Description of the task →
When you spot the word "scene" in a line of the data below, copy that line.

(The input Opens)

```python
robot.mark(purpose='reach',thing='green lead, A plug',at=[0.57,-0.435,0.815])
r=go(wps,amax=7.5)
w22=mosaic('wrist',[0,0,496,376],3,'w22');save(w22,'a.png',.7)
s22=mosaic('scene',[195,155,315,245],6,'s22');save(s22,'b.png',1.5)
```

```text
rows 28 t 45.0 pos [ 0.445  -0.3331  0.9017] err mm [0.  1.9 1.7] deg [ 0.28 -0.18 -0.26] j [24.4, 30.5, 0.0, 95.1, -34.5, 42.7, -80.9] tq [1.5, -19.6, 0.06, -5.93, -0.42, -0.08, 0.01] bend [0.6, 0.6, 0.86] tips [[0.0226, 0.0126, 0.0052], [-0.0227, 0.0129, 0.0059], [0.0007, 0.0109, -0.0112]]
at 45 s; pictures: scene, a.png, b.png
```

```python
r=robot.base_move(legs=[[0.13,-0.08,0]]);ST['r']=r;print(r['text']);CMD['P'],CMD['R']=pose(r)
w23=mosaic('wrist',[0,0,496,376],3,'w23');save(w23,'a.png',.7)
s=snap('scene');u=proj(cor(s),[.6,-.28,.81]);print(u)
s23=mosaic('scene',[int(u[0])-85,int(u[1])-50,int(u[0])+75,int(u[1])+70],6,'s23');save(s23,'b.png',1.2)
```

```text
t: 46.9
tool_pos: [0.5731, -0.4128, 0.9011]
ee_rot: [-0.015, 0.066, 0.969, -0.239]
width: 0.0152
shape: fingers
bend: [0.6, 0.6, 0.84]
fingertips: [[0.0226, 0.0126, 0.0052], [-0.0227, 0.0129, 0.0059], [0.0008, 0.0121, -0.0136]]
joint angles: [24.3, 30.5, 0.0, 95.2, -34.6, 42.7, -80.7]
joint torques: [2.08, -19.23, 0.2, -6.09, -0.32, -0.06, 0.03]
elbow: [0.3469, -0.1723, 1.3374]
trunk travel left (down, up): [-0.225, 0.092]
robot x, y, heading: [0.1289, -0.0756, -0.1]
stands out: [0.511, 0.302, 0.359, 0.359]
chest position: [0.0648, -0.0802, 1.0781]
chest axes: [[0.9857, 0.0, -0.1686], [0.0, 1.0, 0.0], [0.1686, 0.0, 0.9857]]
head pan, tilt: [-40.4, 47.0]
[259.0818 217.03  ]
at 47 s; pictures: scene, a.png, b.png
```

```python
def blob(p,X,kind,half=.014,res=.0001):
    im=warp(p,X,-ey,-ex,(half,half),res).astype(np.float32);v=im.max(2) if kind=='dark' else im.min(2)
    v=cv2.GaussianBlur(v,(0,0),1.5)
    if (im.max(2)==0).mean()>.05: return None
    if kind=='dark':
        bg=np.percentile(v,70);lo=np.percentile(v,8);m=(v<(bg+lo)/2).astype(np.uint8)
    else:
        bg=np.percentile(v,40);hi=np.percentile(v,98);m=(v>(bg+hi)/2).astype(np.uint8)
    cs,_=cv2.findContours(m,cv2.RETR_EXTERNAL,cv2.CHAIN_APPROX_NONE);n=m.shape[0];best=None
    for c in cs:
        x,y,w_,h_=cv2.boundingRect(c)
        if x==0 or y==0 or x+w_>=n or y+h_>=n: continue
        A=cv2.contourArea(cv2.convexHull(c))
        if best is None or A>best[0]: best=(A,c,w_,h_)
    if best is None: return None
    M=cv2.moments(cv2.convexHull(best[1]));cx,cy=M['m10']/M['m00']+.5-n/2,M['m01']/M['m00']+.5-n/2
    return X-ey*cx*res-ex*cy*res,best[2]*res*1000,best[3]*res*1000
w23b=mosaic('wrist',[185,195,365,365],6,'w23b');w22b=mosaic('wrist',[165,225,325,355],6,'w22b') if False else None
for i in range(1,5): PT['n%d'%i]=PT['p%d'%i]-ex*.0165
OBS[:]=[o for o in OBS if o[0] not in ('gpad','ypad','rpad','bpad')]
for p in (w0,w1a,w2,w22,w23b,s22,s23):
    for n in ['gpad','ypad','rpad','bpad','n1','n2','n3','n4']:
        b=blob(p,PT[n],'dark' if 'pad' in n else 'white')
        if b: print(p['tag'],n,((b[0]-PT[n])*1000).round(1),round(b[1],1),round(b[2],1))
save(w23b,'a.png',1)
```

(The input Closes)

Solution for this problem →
s22=mosaic('scene',[195,155,315,245],6,'s22');save(s22,'b.png',1.5)
at 45 s; pictures: scene, a.png, b.png
s=snap('scene');u=proj(cor(s),[.6,-.28,.81]);print(u)
s23=mosaic('scene',[int(u[0])-85,int(u[1])-50,int(u[0])+75,int(u[1])+70],6,'s23');save(s23,'b.png',1.2)
at 47 s; pictures: scene, a.png, b.png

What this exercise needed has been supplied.